1. In this retrospective cohort study, the authors observed that Medicare Advantage beneficiaries have a higher risk of readmission compared to traditional Medicare in with regards to congestive heart failure, pneumonia and acute myocardial infarction.
2. There were higher readmission rates for Medicare Advantage beneficiaries compared to traditional Medicare beneficiaries for hospitals in which both Medicare Advantage and traditional beneficiaries were admitted.
Evidence Rating Level: 2 (Good)
Study Rundown: Hospital readmissions are common and incur significant financial costs to Medicare annually. Therefore, reducing readmission rates is a priority for many aspects of the healthcare system in the United States. Typically, readmission rates are calculated with traditional Medicare beneficiaries only, compared to those that are enrolled in the Medicare Advantage program. The authors of this retrospective cohort study therefore contrasted readmission rates between Medicare Advantage and traditional Medicare patients. Medicare Advantage beneficiaries were found to have a higher risk of readmission compared with traditional Medicare patients. Further, it was found that the Healthcare Effectiveness Data and Information Set (HEDIS) underreported admissions of acute myocardial infarction, congestive heart failure and pneumonia. These underreported admissions often had higher readmission rates. This study had several limitations. Of note, the claims data that was utilized did not include detailed measures of illness severity, social determinants of health and other elements. Further, the authors acknowledged that there were some potential unobserved differences between the two study populations.

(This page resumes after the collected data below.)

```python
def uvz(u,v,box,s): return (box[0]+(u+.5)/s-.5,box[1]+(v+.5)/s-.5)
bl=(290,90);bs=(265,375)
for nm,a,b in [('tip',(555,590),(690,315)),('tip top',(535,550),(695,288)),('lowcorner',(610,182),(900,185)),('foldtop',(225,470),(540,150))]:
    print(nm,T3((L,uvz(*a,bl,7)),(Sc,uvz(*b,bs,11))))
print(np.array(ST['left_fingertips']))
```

Relevant Reading: Medicare Advantage: Issues, Insights, and Implications for the Future
In-Depth [retrospective cohort study]: The authors of this retrospective cohort study compared 30-day readmission rates after hospitalization for both Medicare Advantage and traditional Medicare patients for three major conditions: acute myocardial infarction (AMI), congestive heart failure (CHF) and pneumonia between the years of 2011 to 2014. They utilized the Medicare Provider Analysis and Review files to complete this data analysis. The Neuhaus-Kalbfleisch method was used to calculate the within-hospital effect of Medicare Advantage compared to traditional Medicare. The authors observed that patients in Medicare Advantage had lower unadjusted readmission rates compared to those in traditional Medicare for all 3 conditions (16.6% vs. 17.1% for AMI, 21.4% vs. 21.75% for CHF, and 16.3% vs. 16.4% for pneumonia). When risk readjustment was applied, the readmission rates were found to be higher for patients in Medicare Advantage for each measurement. Further, readmission rates were higher for those enrolled in Medicare Advantage in 1098 of 2138 hospitals (51%) after AMI, 1721 of 3373 hospitals (51%) after CHF and 1920 of 3720 hospitals (52%) after pneumonia.